The Sun is indeed our nearest star, a mere 8 light
minutes away, compared to 4.5 light years for the next star, the Alpha Centauri
system. A nuclear furnace generating prodigious amounts of energy, the Sun
provides the conditions necessary for life on Earth. It is a matter of practical
importance that we know how the Sun works, as well as a matter of theoretical
importance, since its proximity gives us the best information on how other
Sun-like stars work.
Image Above: A solar prominence hovers above
the Sun in this photograph from SOHO October 25, 2002. A prominence, seen here
in extreme ultraviolet light, is a cloud of gas shaped by the Sun's magnetic
field. 40 Earths could fit along the length of this prominence.
Credit :
SOHO - EIT Consortium, ESA, NASA
An object of worship and awe
from the days of ancient civilization, the Sun has been well-studied from the
ground. It has been known since the days of Galileo that the Sun rotates, and is
speckled with spots, though our knowledge of the nature of the spots (at only
6,000 degrees, cooler parts of the Sun's surface) and the 11-year sunspot cycle,
are relatively recent.
After early observations from sounding rockets,
the study of the Sun from space began, naturally enough, from Earth orbit. The
Orbiting Solar Observatory (OSO) was a series of eight orbiting observatories
that NASA launched between 1962 and 1971. Seven of them were successful, and
studied the Sun at ultraviolet and X-ray wavelengths. The OSO spacecraft
photographed the million-degree solar corona, made X-ray observations of a solar
flare, and enhanced our understanding of the Sun's atmosphere among its many
other achievements.
The Apollo Telescope Mount, though inelegantly
named, was an innovative program for astronauts to observe the Sun from Skylab,
the orbiting space station that made use of hardware in the aftermath of the
Apollo program. It was the most important scientific instrument aboard Skylab,
which operated for eight months beginning in May, 1973. Unhampered by the limits
of telemetry, the astronauts brought solar photographs back to Earth, including
x-ray observations of solar flares, coronal holes, and the corona itself.

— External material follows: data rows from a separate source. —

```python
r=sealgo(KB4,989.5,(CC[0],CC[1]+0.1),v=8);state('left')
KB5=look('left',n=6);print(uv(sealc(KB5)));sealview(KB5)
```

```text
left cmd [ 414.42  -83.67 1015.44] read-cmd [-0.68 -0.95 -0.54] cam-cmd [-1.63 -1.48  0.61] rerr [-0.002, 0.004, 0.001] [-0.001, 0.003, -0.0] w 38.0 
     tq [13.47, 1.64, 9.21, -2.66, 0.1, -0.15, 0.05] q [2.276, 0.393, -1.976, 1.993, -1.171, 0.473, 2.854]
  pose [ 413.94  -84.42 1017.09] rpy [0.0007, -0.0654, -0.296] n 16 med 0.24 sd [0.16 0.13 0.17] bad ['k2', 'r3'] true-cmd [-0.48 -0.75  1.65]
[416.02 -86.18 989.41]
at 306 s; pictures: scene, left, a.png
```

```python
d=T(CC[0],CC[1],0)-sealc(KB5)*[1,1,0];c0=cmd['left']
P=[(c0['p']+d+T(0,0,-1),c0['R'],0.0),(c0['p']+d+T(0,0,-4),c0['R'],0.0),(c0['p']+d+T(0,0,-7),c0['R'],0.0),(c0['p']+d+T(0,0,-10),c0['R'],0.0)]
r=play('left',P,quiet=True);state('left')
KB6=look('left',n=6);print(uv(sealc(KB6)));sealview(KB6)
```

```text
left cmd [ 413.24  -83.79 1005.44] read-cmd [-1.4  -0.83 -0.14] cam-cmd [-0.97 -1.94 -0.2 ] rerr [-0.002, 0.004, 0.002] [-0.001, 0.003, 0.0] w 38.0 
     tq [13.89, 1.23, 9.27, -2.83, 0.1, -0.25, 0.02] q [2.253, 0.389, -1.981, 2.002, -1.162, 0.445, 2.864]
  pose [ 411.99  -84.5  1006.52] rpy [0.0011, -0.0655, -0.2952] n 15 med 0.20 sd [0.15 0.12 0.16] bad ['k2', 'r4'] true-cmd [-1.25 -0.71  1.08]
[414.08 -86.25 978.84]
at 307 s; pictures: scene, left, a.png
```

Attempts to observe the Sun beyond Earth orbit are more recent. Ulysses,
known before launch as the International Solar Polar Mission, was deployed in
October, 1990 from the Space Shuttle Discovery. It was a joint mission of NASA
and the European Space Agency designed to gain a new perspective of the Sun by
viewing its polar regions.
Remarkably, it uses one of the tricks that
space navigators have learned - a gravity assist, whereby it travels first
outward to Jupiter before being hurled back toward the Sun. It reached Jupiter
in 1992, passed the Sun's south pole in 1994 and its north pole a year later. It
repeated these passes in 2000 and 2001, and will do so again in 2006 and 2007.
Quite a voyage!
With the first pass of Ulysses, scientists discovered
unknown complexities of the Sun and its surroundings, including different speeds
of the solar wind. Ulysses - named after Homer's Greek adventurer - did not
carry imaging instruments, and focused on the Sun's environment rather than its
surface. Fifteen years after launch, the spacecraft remains in good health.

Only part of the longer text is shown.